Dinner passed pleasantly; we had a very agreeable captain, and the smoothness of the water enabled the ladies to enjoy it in comfort, and also to spend an hour or two on deck afterwards, in the full beauty of the clear moon and cloudless star-lit skies—

"Then gentle winds arose
With many a mingled close
Of wild Æolian sound and mountain odours keen:
And where the Baian ocean
Welters with air-like motion,
Within, above, around its bowers of starry green."

Who could be surrounded by such influences without thinking kindly and tender thoughts of the glorious land that owns such a sea and sky? I mused over Italy—her past, her present, and the bright future which I hope awaits her. The Papal star is growing dim; the pageantry of the Dark Ages is fading out, and the minds of men awakening. Slowly, but I trust surely, a more enlightened era is approaching; and perhaps the nineteenth century will see the last of superstition, which has held the minds and hearts of men in such an iron grasp.

God has His own wondrous and omnipotent way of working, and man can but guess at the manner and means by which the problems that perplex him will be solved in the end.

"Great Spirit, deepest Love!
Which rulest and dost move
All things which live and are, within the Italian shore;
Who spreadest heaven around it,
Whose woods, rocks, waves surround it;
Who sittest in thy star, o'er Ocean's western floor!

* * * * * *

"Oh, with thy harmonizing ardours fill
And raise thy sons, as o'er the prone horizon
Thy lamp feeds every twilight wave with fire—
Be man's high hope and unextinct desire,
The instrument to work Thy Will divine!"

The next morning we found ourselves close to the Stromboli group of islands.
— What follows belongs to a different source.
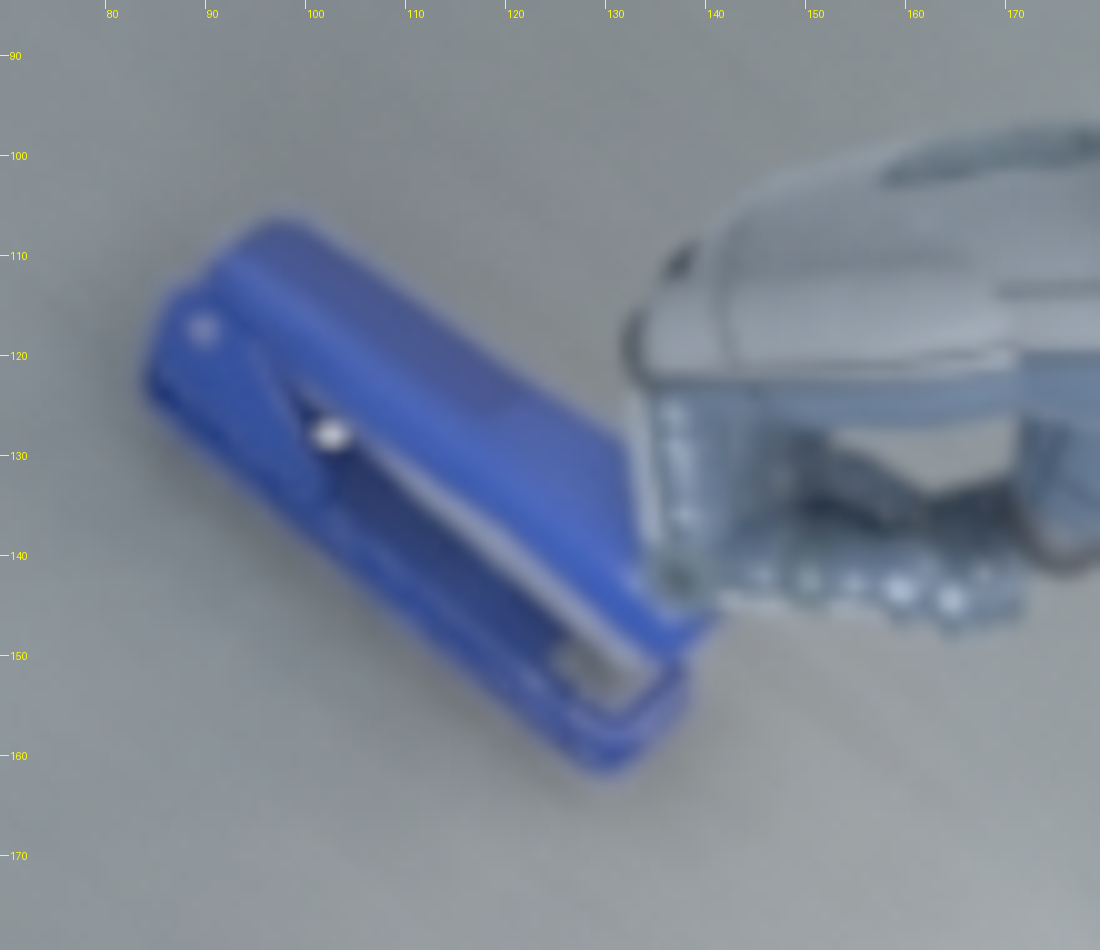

Nearly all were capped with snow, and, with the sea around and the blue sky above, formed a charming picture.

Soon after breakfast we were steaming through the beautiful straits, and passing the famous Scylla and Charybdis, the former a low dark cliff topped by an old castle, and with a little town nestling below. The sea varied its colour constantly—blue, green, brown, and even red, mingling and changing in the bright sunshine. As we neared Messina, we were struck with admiration at its exceeding beauty.

"Messina sits like a queen, her white robes sweeping the sea. Never was city so exquisitely poised between earth and sky! Very beautiful, with fair white face, the poetic lines of your mountain drapery about you; the azure straits gliding past you in homage, and bringing the world's treasures to your feet! Very beautiful, but false and fickle and cowardly in every phase of your history, a ready victim for every invader, a facile prey, ever siding with the strongest!"